REALLY? So the only alternative is to wander down the street wounded and bleeding psychodynamically, emotionally, spiritually? AND THAT IS ***MORE*** SANE????
THAT does NOT sound VERY RATIONAL, to me.
Viktor Frankel wrote MAN’S SEARCH FOR MEANING after his experiences being a Jewish psychiatrist in a Hitler concentration camp. He noted that IF a prisoner had ANY sense or point of meaning in his life—he would live—even if it was just to watch the occasional birds fly over . . . listening to music in their heads; prayer etc. Without a sense of meaning, they died usually within hours to a day or 3.

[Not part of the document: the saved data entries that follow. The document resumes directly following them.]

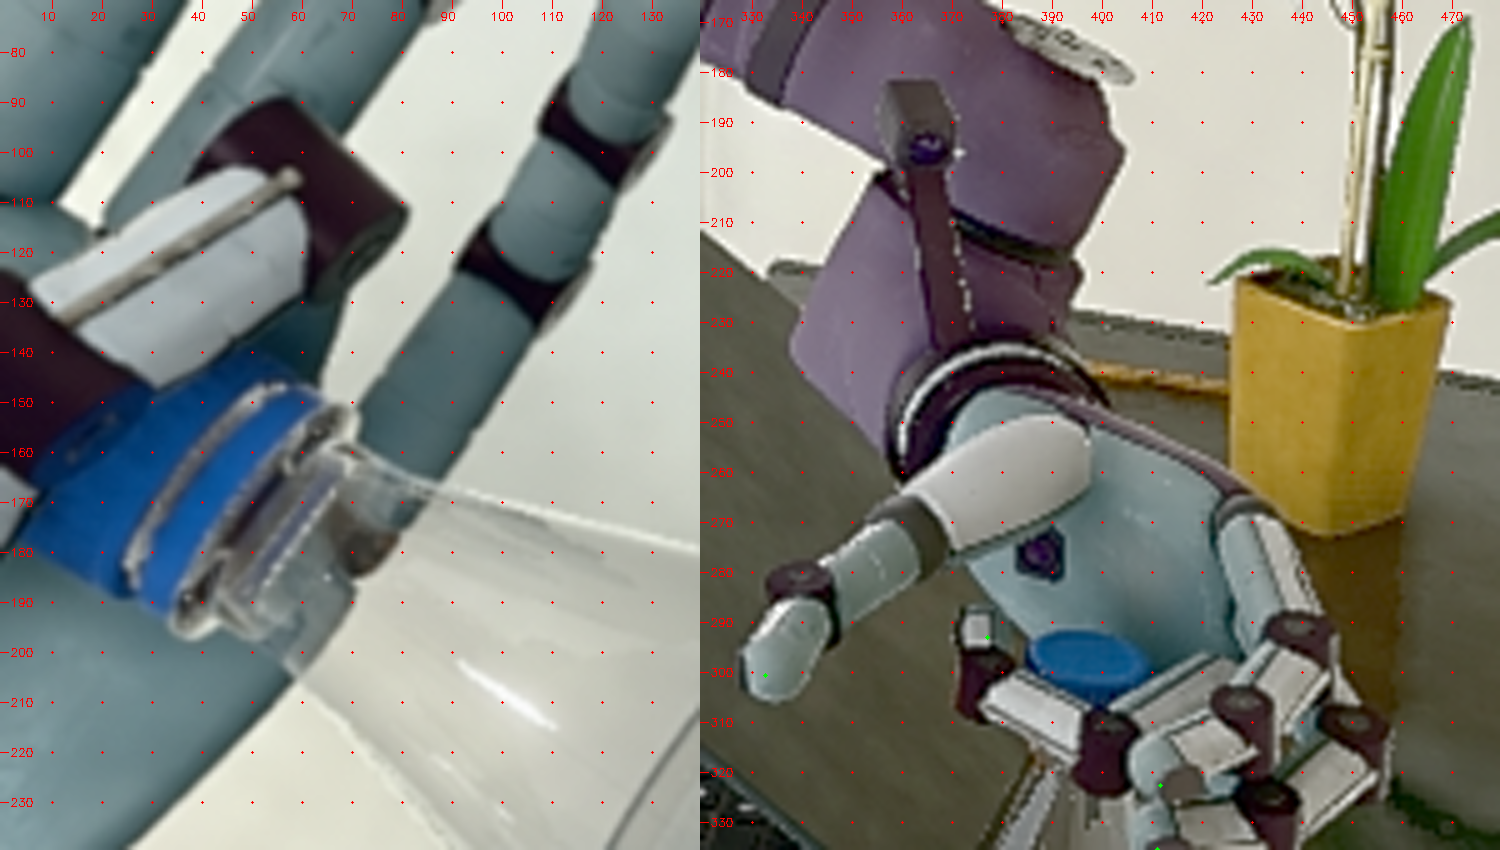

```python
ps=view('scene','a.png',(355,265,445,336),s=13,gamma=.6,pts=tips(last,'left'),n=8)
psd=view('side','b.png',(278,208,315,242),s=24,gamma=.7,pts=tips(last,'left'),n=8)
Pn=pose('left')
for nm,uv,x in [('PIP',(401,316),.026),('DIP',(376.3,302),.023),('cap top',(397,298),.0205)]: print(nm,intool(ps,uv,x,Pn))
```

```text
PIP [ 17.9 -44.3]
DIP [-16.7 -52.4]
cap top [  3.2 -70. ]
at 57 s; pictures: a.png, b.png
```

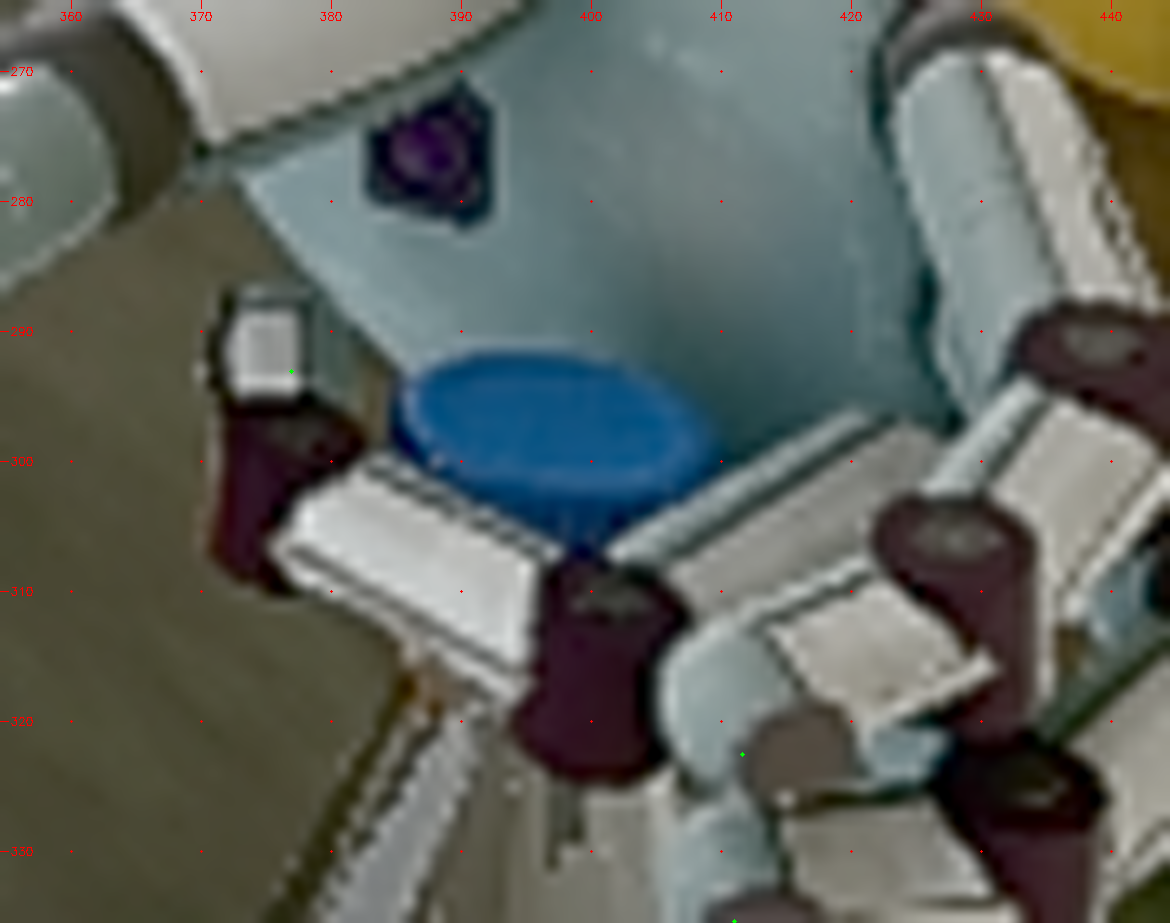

As traumatic as the UFO abductions are, I don’t think they are totally equal in all respects to a Dacau or Auschwitz. Yes, the scars of such camp experiences haunted many, in some ways, all, the rest of their lives. Yet for many—they learned, recovered, mostly healed and got on with their lives.
The range of human experience is true with regard to the UFO abduction experiences, too.
AS it is true with IRAQ PTSD cases. Folks who get treatment and/or work things through with friends and loved ones—sorting through the emotions—avoiding walling them off—avoiding denial—avoiding shoving things under the rug—but really talking through the emotions in a CONNECTED, MEANINGFUL WAY—those folks are able to lay Iraq’s blood and gore behind them. The nightmares stop. The flights of rage stop. The hair-trigger anger and violence stop.
You may deny the above, if you wish.
If your trauma still has you hogtied to traumatic reflexes and hazardous response . . . perhaps you’d profit as well from more considered loved ones helping you talk through it, if not a SUITABLE AND VERY SKILLED AND EFFECTIVE counselor.
The eye movement desensitization method is evidently the quickest. There seems to be something about helping the brain connect the emotional content with the rational content that goes faster when the brain is engaged throw both modalities while talking about such.
God be with you.
By all means, I prefer ranting at me honestly vs polite phoney stuff.